川北さんによれば、「芸歴5年くらいまではウケないだろ」と思っていたそう。「先輩たちは面白い上に、ライブの出順も後ろだからウケる」からだ。ライブでは場が温まってきた後半の方が、お客さんも笑いやすい雰囲気になる。となると、出順が先になる若手は必然的に不利になるということだ。
お笑いに根付いている構造を冷静に見れていたからこそ、焦らず自分たちの笑いをじっくり構築していくことができたのだと思う。
サンクコスト(埋没費用)との折り合い
前回紹介したサンクコストと矛盾する部分もあるが、モノになるまで待てるかも大事だと感じた。
つまり、どの程度の時間をかけて”モノ”になるのかを冷静に見定める必要がある。
あとがきが好き
本書に限らず、あとがきには著者の「今回執筆するに至った想い」が文章に乗っかってくるから好きだ。

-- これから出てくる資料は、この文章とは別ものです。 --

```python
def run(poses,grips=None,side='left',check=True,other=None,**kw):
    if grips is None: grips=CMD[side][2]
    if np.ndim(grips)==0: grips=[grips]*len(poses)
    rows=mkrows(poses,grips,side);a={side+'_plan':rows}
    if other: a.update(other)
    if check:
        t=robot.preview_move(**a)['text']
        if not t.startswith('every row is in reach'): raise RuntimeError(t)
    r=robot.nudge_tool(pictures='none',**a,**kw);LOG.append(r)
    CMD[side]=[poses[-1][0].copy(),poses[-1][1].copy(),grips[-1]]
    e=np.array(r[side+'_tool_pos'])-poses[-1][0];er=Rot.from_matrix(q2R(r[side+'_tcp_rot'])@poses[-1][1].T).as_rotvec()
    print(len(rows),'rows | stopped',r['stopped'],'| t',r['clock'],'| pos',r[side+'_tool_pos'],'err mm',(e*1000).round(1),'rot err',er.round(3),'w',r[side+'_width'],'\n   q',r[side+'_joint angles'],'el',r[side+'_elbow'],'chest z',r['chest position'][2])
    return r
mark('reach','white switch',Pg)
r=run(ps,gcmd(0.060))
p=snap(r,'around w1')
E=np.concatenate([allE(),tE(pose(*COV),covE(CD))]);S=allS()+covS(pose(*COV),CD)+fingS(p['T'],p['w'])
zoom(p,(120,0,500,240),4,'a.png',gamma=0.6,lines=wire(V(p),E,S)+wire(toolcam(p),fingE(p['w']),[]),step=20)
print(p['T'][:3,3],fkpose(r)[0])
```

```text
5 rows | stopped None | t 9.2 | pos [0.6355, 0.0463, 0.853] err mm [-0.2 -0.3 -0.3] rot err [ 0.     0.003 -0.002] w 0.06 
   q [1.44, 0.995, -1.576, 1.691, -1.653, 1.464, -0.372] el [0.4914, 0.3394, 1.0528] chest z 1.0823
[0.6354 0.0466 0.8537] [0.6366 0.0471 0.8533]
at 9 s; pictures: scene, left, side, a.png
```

この本のあとがきには、本書を書くに至った経緯が書いてある。
「一見、無機的に見える数学の公式にも、実は人間の情熱が隠されていたんだ」
という”感動”を本にしたそうだ。
僕は、この本一冊を通じて描かれてきた”人間の情熱”に深く共感した。
やっぱり自分は人間を知りたいんだと再認識した。
まとめ
分かるとより楽しめる
著者の飲茶さんはおそらく、ネットやサブカルに造詣が深い人なのだろう。
文章の端々にそのエッセンスが散りばめられている。
それを感じ取るのも楽しかった。
「分からなくても十分楽しいけど、分かるとより楽しめる」を体感することができた。
残った疑問
最後に僕が疑問に思ったことを提示して締めたいと思う。
フェルマーは本当に「フェルマーの最終定理」を解けていたのだろうか?
本書を読んでもらうと分かるが、フェルマーの最終定理の証明は、フェルマーの死後に証明された定理を基に成り立っている。
ということは、フェルマーは死ぬ前に、後世で証明される定理までも全て証明が完了させたうえで、「フェルマーの最終定理」まで証明していたということなのだろうか。
それとも、実際に証明された方法とは全く違うアプローチで証明したのだろうか。
あるいは、どこかに論理の綻びがあり、実際には証明出来てなかったという可能性もある。
どれが本当か分からない。
どれが本当か知るすべもないが、実際にはどうだったのか想像を膨らませてみるのも面白い。
ここまで読んでいただき、ありがとうございました。